Charities Must Stay Out Of The Road When Asking For Donations
The Fill the Boot campaign has raised over $5 million in the last five years.
Sit at enough stoplights, and chances are you will eventually have a person walk up to your car and ask for money. Firefighters do it for the Muscular Dystrophy Association. The Knights of Columbus does it. Sometimes they give you little paper flowers or Tootsie Rolls.
But Attorney General Bill Schuette says this violates the Vehicle Code. Schuette says unless money is exchanged for goods or services, the person soliciting is committing a civil infraction.
Charities such as the Knights of Columbus and the Michigan Professional Firefighters Association have made asking motorists for donations part of their yearly fundraising.
The Fill the Boot campaign, a collaboration between the Michigan Professional Firefighters and the Muscular Dystrophy Association has been a national tradition since 1954. In Michigan, it has raised over $5 million in the last five years.
Monty Nye is the liaison between the Michigan Professional Firefighters Association and the Muscular Dystrophy Association. He says the opinion could have a large impact on their fundraising.

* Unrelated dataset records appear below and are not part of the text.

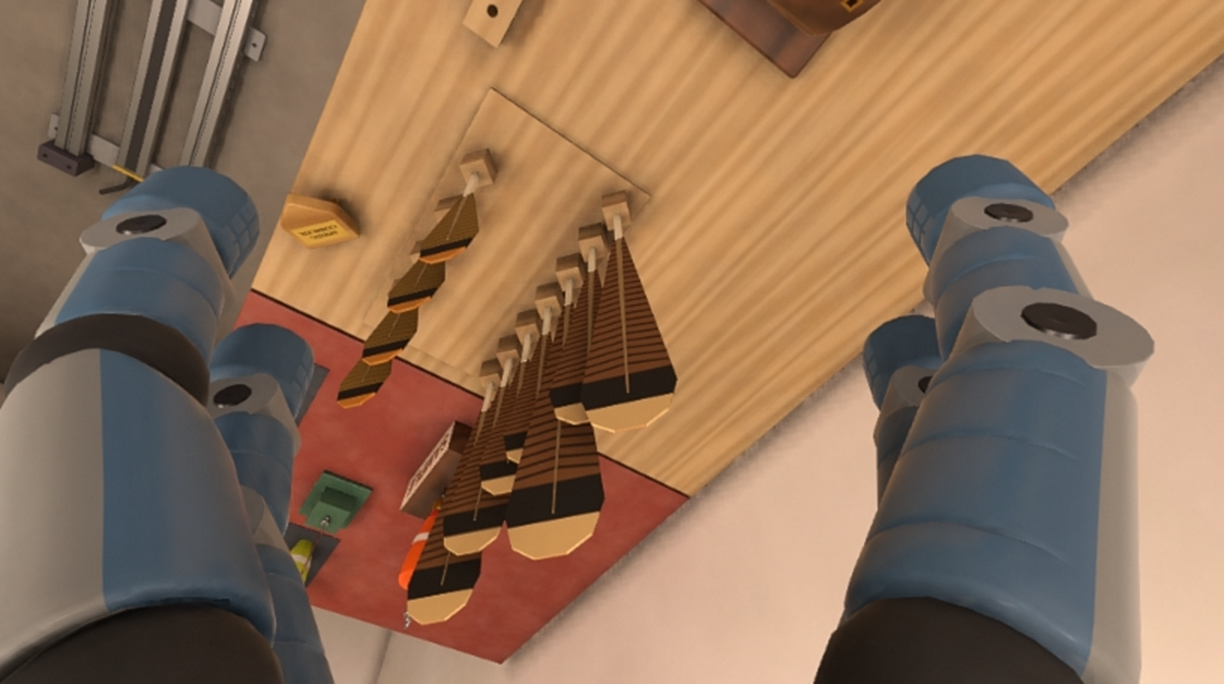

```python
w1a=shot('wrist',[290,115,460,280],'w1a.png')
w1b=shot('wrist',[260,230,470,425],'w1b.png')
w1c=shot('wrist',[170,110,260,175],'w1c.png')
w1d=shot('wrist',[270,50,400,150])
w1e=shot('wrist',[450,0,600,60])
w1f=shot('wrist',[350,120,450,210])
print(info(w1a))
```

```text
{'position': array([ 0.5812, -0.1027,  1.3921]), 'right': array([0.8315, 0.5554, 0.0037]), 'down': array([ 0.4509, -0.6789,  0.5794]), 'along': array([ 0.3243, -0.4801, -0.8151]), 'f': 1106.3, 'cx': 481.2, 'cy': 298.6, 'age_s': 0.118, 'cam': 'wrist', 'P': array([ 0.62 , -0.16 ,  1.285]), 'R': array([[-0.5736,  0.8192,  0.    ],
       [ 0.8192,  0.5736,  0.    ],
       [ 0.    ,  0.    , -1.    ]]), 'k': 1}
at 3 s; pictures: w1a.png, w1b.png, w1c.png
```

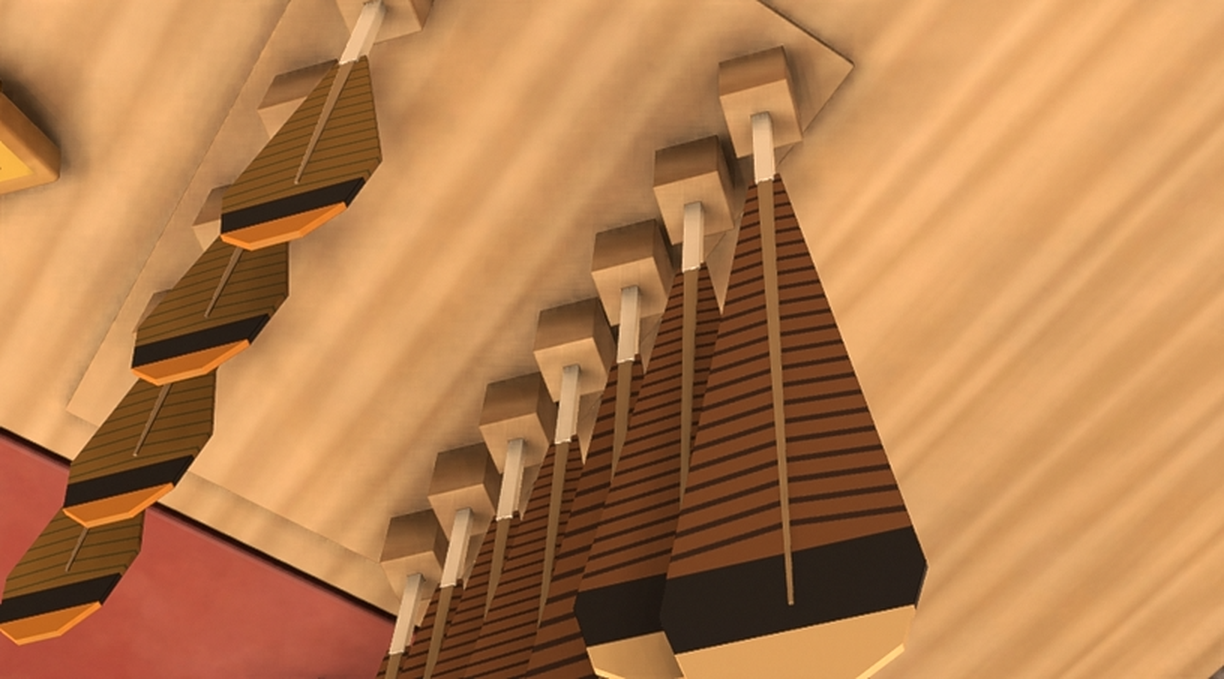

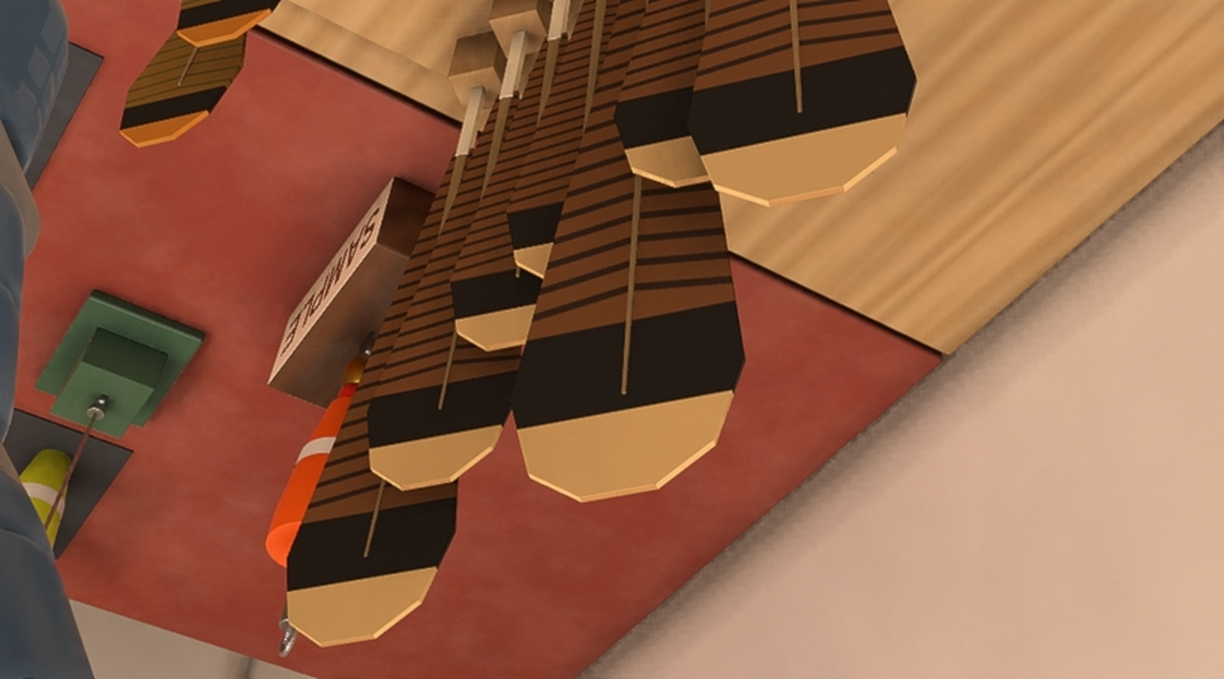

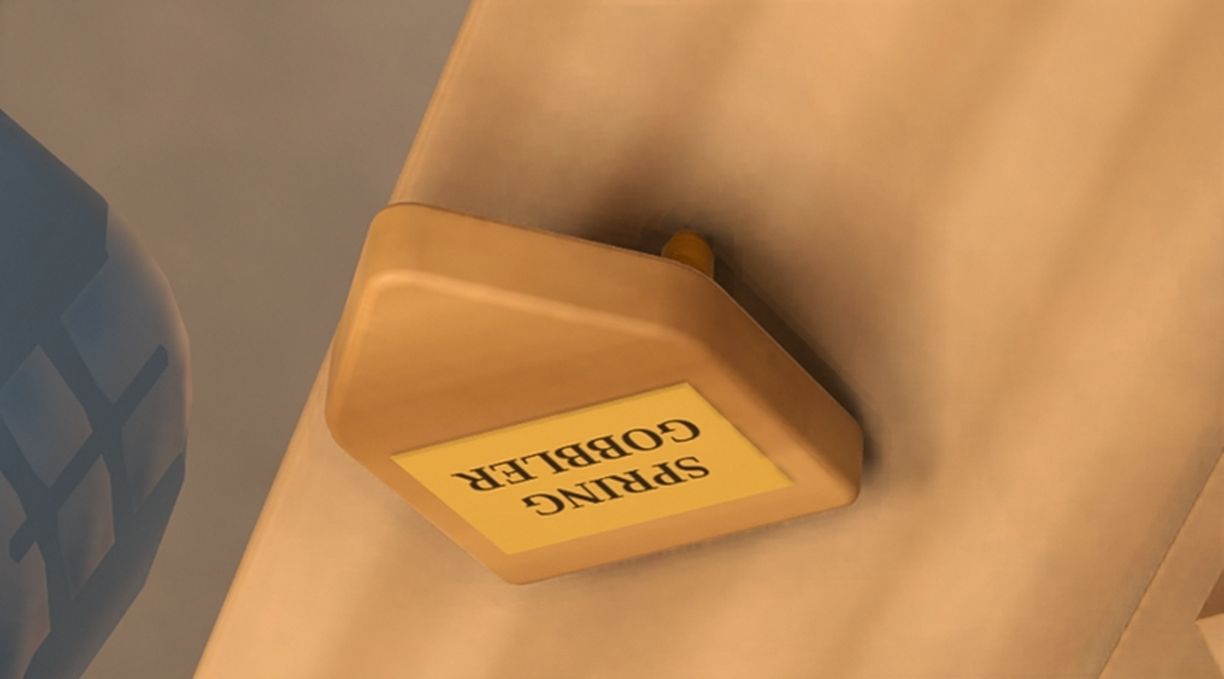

“The Michigan Professional Firefighters is the number one sponsor for the Muscular Dystrophy Association,” he said. “And this is their number one way of getting funding and this is going to impact them.”
Nye says the International Association of Firefighters Local at the Portage Fire Department has already been told it won’t be allowed to conduct this year’s roadside Fill the Boot campaign.
“That organization alone in the past has raised over $20 thousand out there on the weekend for us,” he said. “So that’s a lot of kids not being able to go to summer camp, a lot of flu shots, these patients aren’t going to get because of this opinion.”
The Attorney General’s opinion also applies to panhandlers.